アメリカでは、多様な人材の育成を目的とした質の高い教育が提供されていますので、英語を学ぶチャンスだけでなく、さまざまな文化に触れる良いチャンスです。学校選びにあたっては、まずはアメリカの教育システムを理解することが重要です。

そこで今回は、アメリカの教育の特徴や日本との違い、その歴史などを解説していきます。

アメリカの学校制度の歴史

アメリカの義務教育制度は、19世紀末の頃に確立しました。日本では、文科省が日本全体の教育制度を管轄していますが、アメリカでは、政府による画一的な教育制度が構築されているわけではなく、各州に教育省が設置されていて、教育制度も州、郡、学区に委ねられています

政府は州や地方の教育機関に対して、学力水準の達成を要請したり、貧困家庭の児童に対する支援制度の確立、脱落者をつくらないための制度制定など、大きな視点からの制度設計を行います。2011年にはオバマ政権下で、子どもがロボットやIT技術に触れながら自分で学ぶ力を養う「STEM教育」が国家戦略として位置付けられました。

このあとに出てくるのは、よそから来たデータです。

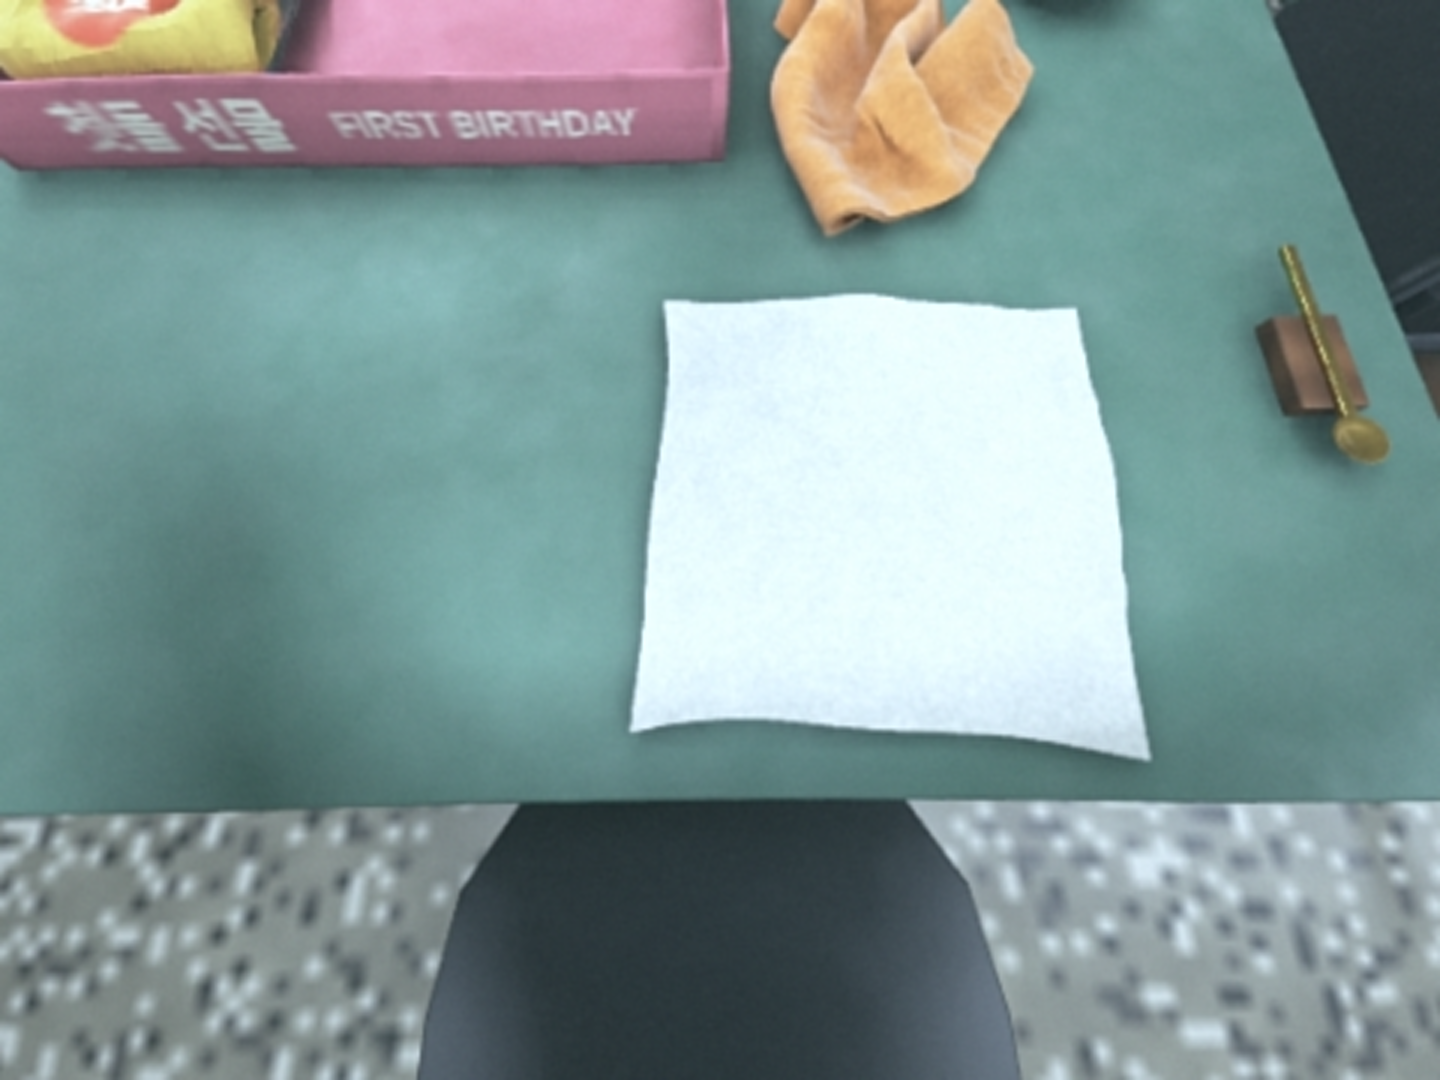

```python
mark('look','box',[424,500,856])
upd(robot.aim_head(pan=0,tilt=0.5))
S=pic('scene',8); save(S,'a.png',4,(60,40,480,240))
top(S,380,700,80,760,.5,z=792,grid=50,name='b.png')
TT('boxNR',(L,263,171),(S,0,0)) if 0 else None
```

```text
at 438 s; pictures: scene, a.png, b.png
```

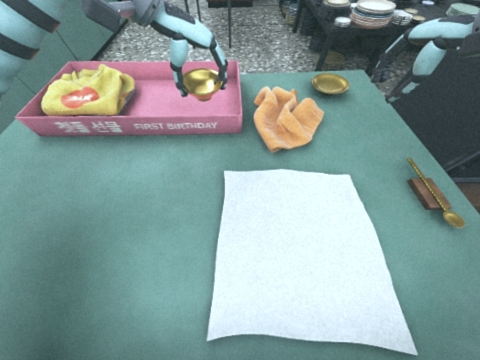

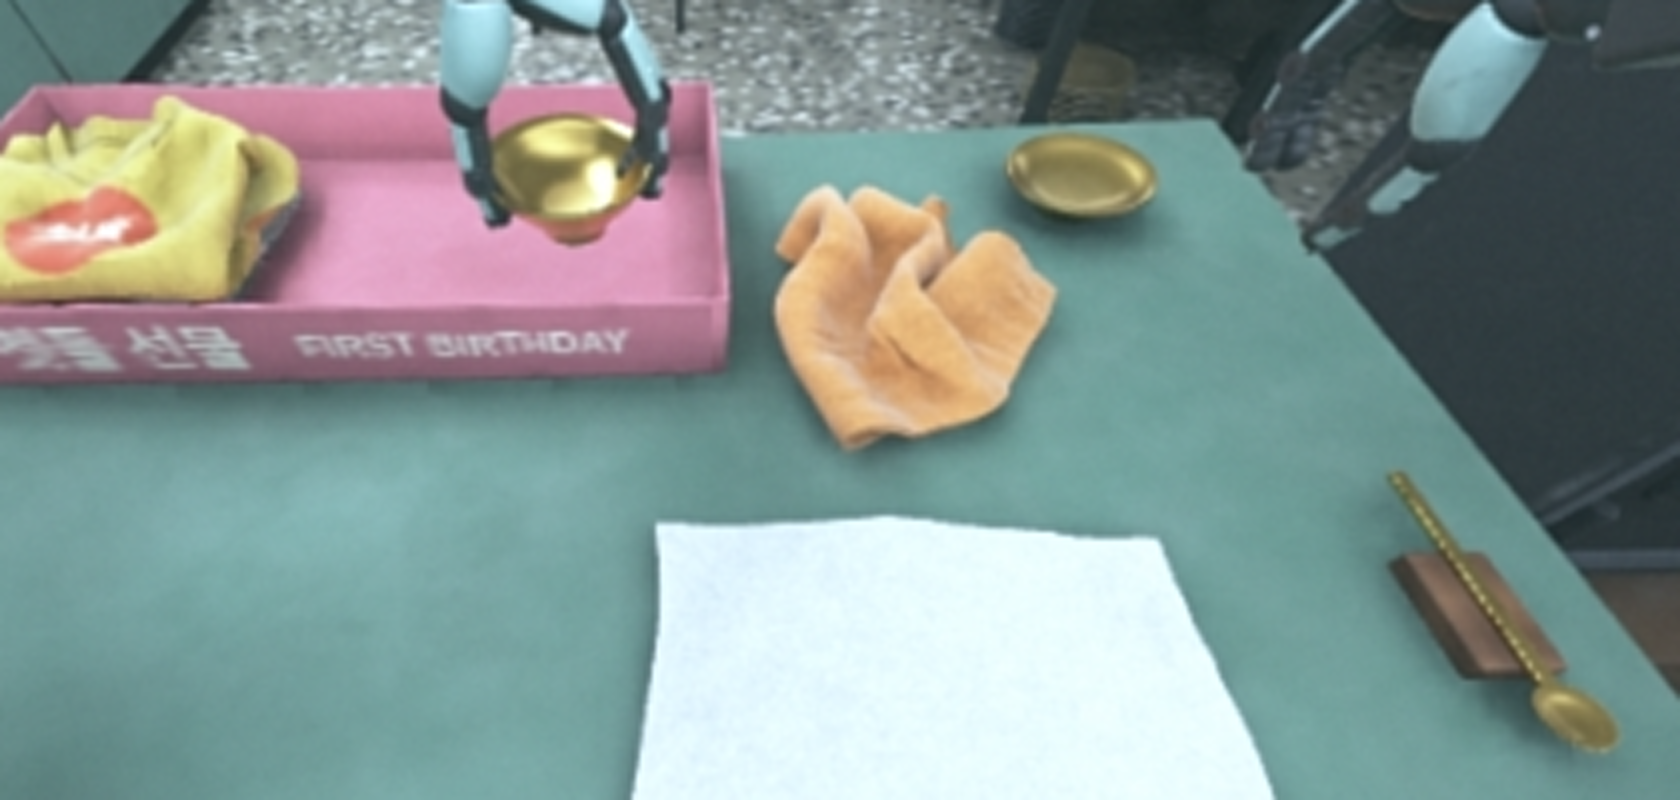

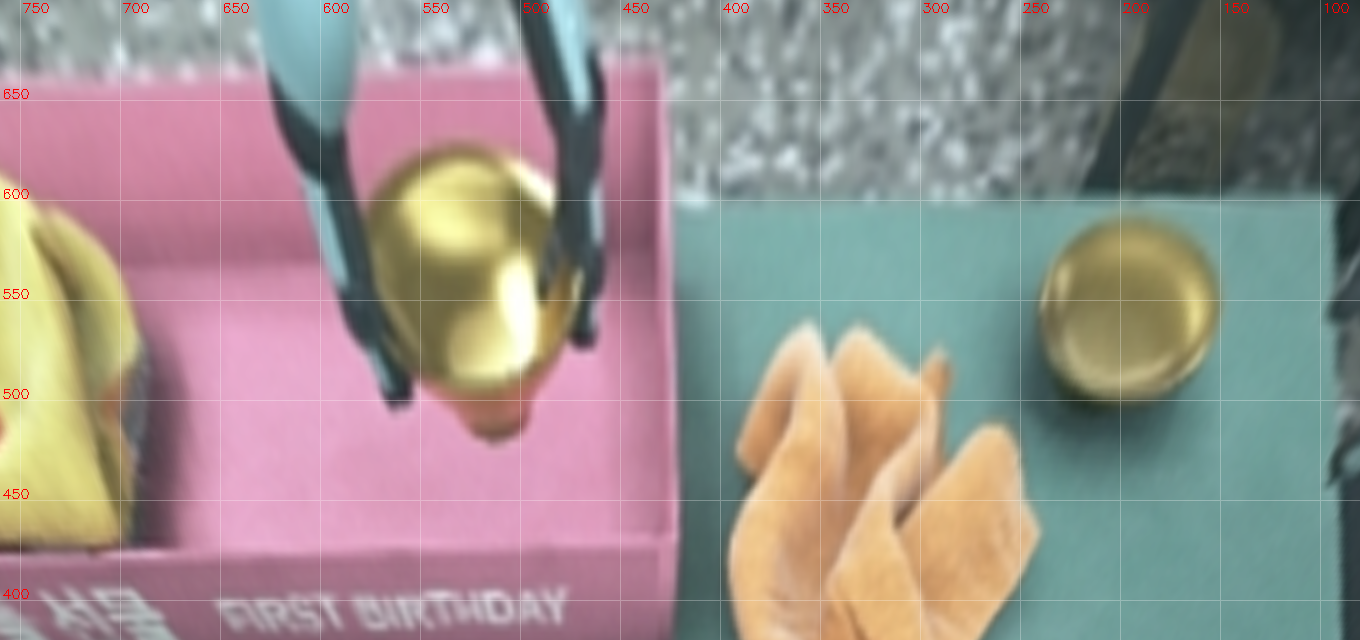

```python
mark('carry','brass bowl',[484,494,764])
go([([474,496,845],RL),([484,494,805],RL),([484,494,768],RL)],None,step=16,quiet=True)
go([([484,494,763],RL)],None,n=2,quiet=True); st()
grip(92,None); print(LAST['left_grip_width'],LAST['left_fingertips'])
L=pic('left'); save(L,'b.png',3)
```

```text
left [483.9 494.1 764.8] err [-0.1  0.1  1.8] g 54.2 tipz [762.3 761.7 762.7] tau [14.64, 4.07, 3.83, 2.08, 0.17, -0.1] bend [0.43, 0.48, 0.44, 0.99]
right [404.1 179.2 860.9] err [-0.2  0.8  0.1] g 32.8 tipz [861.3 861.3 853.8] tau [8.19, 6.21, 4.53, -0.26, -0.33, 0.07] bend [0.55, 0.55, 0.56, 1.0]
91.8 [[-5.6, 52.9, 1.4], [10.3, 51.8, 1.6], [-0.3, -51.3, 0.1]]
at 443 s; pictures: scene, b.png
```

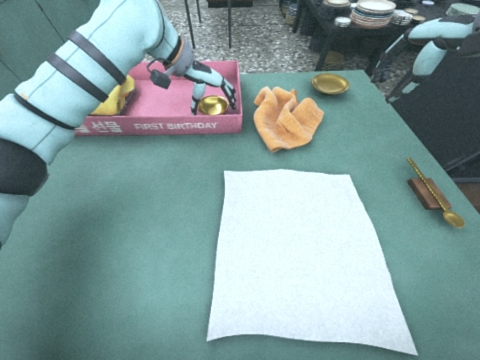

さらに2016年には、テクノロジーで学びを進化させるとして、オンライン学習、ブレンド型学習、コンピテンシーに基づく学習などからなるPersonalized Learningが推進されています。このように、アメリカは教育を重点領域と位置付けて、早くからEdTechやオンラインなどを取り入れながら教育を進化させています。

アメリカの学校の種類

日本では、小学校、中学校、高校、大学と進学していくのが一般的ですが、アメリカの義務教育は、学区によって様々ですが基本的にエレメンタリースクールが5年、ミドルスクールが3年、ハイスクールが4年の5・3・4年制です。エレメンタリースクールから高校卒業までを、1年生~12年生と数えます。ここではアメリカの学校の種類について解説します。

キンダーガーデン(Kindergarten)

キンダーガーデンは通常5歳で入学し、1年間通います。小学校進学に向けた準備期間として、読み書き計算の基礎や社会性を養う授業が行われます。 小学校の学年の1つとして考えられているので、小学校と同じ敷地内にあり、同じ校長のもとで運営されています。アメリカでは、公立学校に通う場合、キンダーガーテンから高校まで授業料は基本的にかかりません。キンダーガーテンを義務教育と位置付けている州は一部に限られますが、実際はほとんどの子どもが通っており、実質的な初等教育の始まりとされています。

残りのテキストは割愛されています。